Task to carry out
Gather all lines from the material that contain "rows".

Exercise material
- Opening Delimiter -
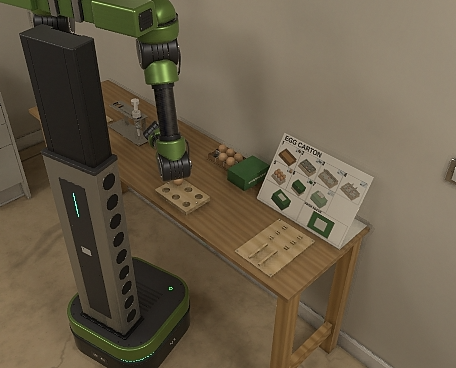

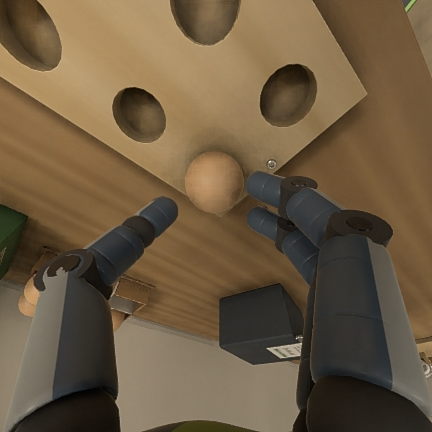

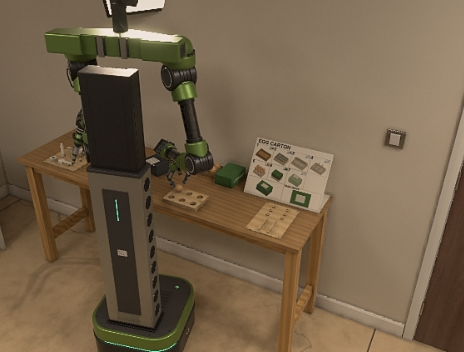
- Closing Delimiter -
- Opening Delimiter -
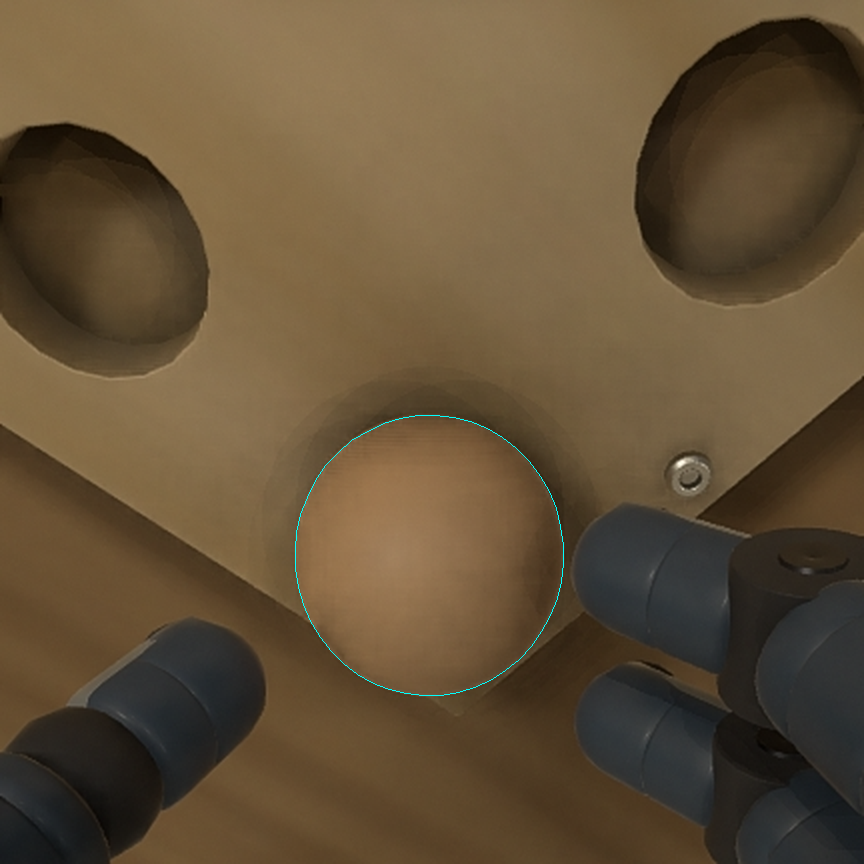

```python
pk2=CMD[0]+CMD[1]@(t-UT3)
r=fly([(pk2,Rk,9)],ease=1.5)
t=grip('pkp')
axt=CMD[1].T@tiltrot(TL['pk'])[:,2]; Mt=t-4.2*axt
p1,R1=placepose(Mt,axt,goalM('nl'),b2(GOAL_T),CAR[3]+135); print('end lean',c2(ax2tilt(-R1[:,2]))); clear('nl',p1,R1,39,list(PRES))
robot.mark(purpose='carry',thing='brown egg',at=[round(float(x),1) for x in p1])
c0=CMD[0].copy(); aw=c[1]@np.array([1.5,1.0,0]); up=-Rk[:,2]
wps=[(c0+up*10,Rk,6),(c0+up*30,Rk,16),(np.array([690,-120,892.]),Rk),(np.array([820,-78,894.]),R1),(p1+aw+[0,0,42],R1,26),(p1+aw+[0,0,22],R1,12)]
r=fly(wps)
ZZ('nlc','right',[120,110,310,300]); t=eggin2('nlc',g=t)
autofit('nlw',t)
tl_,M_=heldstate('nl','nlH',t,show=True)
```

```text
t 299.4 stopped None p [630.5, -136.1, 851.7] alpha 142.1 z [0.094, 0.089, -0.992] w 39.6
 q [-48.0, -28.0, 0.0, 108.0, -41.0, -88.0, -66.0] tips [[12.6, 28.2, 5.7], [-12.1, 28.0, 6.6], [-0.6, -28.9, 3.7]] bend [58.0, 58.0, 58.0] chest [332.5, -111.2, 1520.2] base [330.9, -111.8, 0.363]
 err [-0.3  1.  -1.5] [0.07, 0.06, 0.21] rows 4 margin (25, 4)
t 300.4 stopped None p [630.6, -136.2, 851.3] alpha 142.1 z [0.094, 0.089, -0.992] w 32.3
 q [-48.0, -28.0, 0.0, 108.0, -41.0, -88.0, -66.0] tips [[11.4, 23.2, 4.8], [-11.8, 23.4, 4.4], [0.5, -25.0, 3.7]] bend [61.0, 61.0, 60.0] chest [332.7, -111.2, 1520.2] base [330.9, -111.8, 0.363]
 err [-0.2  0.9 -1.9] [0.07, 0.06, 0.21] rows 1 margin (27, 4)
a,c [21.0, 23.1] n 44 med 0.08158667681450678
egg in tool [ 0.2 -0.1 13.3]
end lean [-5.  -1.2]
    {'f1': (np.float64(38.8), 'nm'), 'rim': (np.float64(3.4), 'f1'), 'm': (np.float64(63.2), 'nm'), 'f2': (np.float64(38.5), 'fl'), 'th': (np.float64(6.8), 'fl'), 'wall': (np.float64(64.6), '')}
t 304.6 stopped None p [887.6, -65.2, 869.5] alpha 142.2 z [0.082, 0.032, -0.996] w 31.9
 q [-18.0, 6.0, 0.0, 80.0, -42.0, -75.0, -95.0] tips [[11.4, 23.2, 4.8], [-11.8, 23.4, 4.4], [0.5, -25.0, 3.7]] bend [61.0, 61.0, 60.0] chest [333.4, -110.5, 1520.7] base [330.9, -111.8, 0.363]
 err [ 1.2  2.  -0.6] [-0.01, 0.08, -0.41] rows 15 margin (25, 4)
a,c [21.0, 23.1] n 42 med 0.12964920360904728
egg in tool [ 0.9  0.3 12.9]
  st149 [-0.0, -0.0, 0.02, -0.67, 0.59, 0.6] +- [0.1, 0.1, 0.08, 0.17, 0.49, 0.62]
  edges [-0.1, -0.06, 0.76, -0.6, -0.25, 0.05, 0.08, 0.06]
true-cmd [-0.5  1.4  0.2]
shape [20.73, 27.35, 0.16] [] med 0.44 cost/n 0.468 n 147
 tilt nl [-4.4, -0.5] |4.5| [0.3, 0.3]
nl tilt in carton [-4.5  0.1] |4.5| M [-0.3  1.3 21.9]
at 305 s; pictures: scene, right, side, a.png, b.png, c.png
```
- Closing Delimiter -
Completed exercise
 err [-0.3  1.  -1.5] [0.07, 0.06, 0.21] rows 4 margin (25, 4)
 err [-0.2  0.9 -1.9] [0.07, 0.06, 0.21] rows 1 margin (27, 4)
 err [ 1.2  2.  -0.6] [-0.01, 0.08, -0.41] rows 15 margin (25, 4)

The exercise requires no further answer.